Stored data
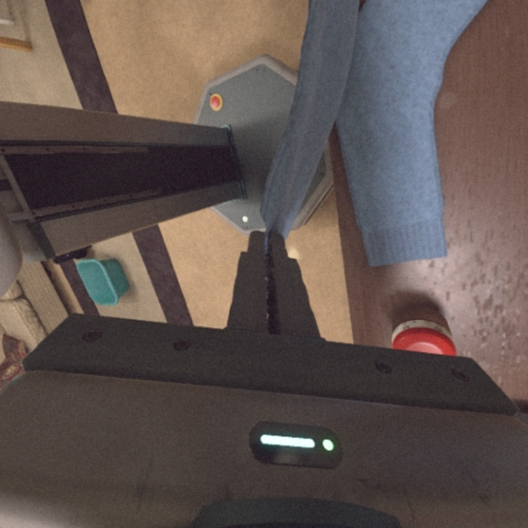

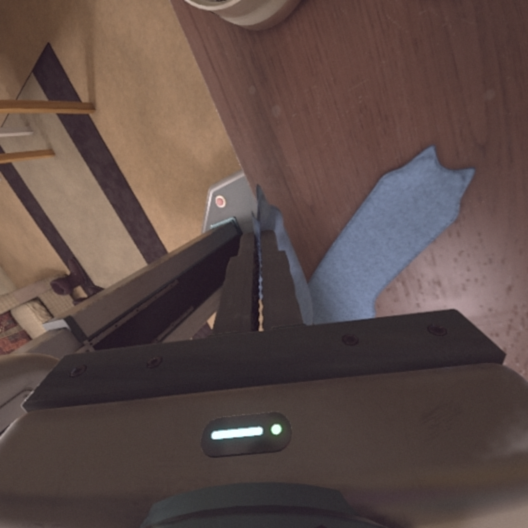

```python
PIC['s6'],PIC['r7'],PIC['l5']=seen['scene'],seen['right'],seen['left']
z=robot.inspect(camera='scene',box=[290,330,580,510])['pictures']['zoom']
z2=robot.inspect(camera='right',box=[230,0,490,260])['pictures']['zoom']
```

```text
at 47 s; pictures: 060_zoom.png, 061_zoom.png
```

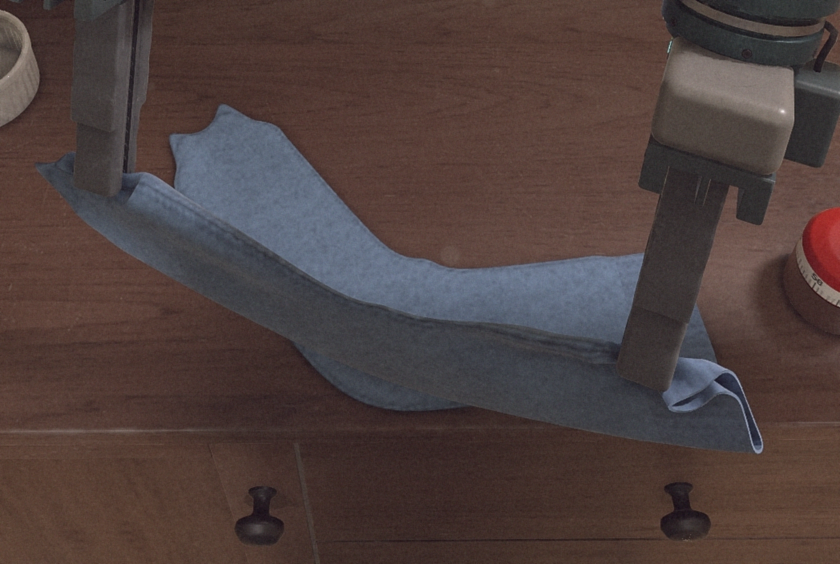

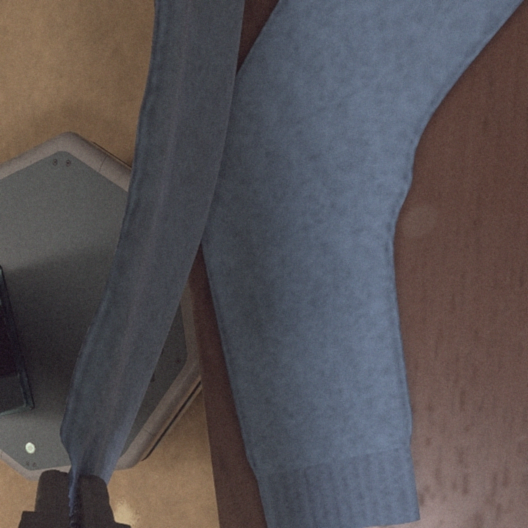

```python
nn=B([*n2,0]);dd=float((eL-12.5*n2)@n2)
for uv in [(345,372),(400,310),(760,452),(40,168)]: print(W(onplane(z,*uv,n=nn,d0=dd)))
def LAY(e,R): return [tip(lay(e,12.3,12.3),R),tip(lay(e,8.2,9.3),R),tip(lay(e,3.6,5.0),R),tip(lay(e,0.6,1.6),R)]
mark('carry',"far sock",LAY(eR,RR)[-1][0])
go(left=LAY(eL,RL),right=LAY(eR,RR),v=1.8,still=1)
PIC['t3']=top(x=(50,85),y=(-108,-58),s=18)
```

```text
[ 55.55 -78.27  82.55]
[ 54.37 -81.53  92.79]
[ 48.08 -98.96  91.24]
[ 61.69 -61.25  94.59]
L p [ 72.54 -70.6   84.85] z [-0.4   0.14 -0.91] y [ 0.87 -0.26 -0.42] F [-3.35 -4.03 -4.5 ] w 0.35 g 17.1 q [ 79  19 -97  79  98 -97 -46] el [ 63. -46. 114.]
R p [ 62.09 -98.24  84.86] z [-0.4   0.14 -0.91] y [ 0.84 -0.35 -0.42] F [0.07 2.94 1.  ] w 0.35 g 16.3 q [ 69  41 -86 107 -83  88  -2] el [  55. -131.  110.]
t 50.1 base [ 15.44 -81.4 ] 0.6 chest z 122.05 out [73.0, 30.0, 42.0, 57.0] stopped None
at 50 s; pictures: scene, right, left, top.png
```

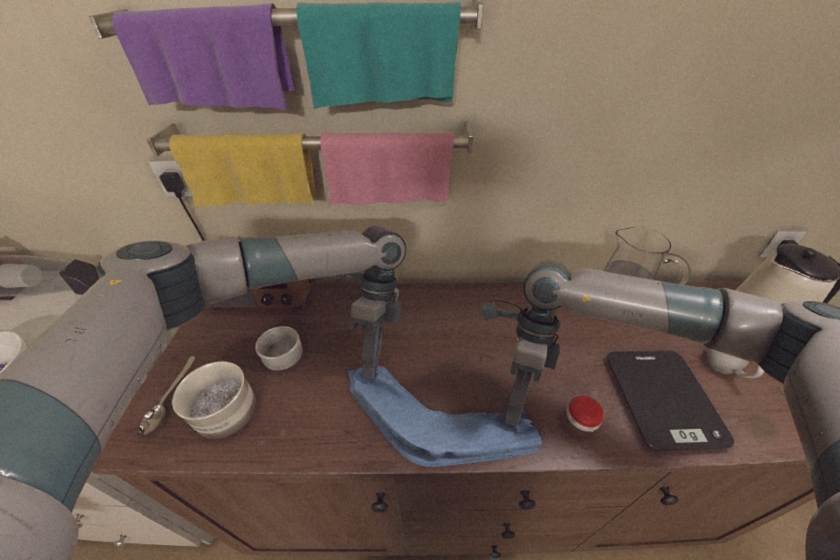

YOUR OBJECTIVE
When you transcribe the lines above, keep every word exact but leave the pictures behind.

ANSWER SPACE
```python
PIC['s6'],PIC['r7'],PIC['l5']=seen['scene'],seen['right'],seen['left']
z=robot.inspect(camera='scene',box=[290,330,580,510])['pictures']['zoom']
z2=robot.inspect(camera='right',box=[230,0,490,260])['pictures']['zoom']
```

```text
at 47 s; pictures: 060_zoom.png, 061_zoom.png
```



```python
nn=B([*n2,0]);dd=float((eL-12.5*n2)@n2)
for uv in [(345,372),(400,310),(760,452),(40,168)]: print(W(onplane(z,*uv,n=nn,d0=dd)))
def LAY(e,R): return [tip(lay(e,12.3,12.3),R),tip(lay(e,8.2,9.3),R),tip(lay(e,3.6,5.0),R),tip(lay(e,0.6,1.6),R)]
mark('carry',"far sock",LAY(eR,RR)[-1][0])
go(left=LAY(eL,RL),right=LAY(eR,RR),v=1.8,still=1)
PIC['t3']=top(x=(50,85),y=(-108,-58),s=18)
```

```text
[ 55.55 -78.27  82.55]
[ 54.37 -81.53  92.79]
[ 48.08 -98.96  91.24]
[ 61.69 -61.25  94.59]
L p [ 72.54 -70.6   84.85] z [-0.4   0.14 -0.91] y [ 0.87 -0.26 -0.42] F [-3.35 -4.03 -4.5 ] w 0.35 g 17.1 q [ 79  19 -97  79  98 -97 -46] el [ 63. -46. 114.]
R p [ 62.09 -98.24  84.86] z [-0.4   0.14 -0.91] y [ 0.84 -0.35 -0.42] F [0.07 2.94 1.  ] w 0.35 g 16.3 q [ 69  41 -86 107 -83  88  -2] el [  55. -131.  110.]
t 50.1 base [ 15.44 -81.4 ] 0.6 chest z 122.05 out [73.0, 30.0, 42.0, 57.0] stopped None
at 50 s; pictures: scene, right, left, top.png
```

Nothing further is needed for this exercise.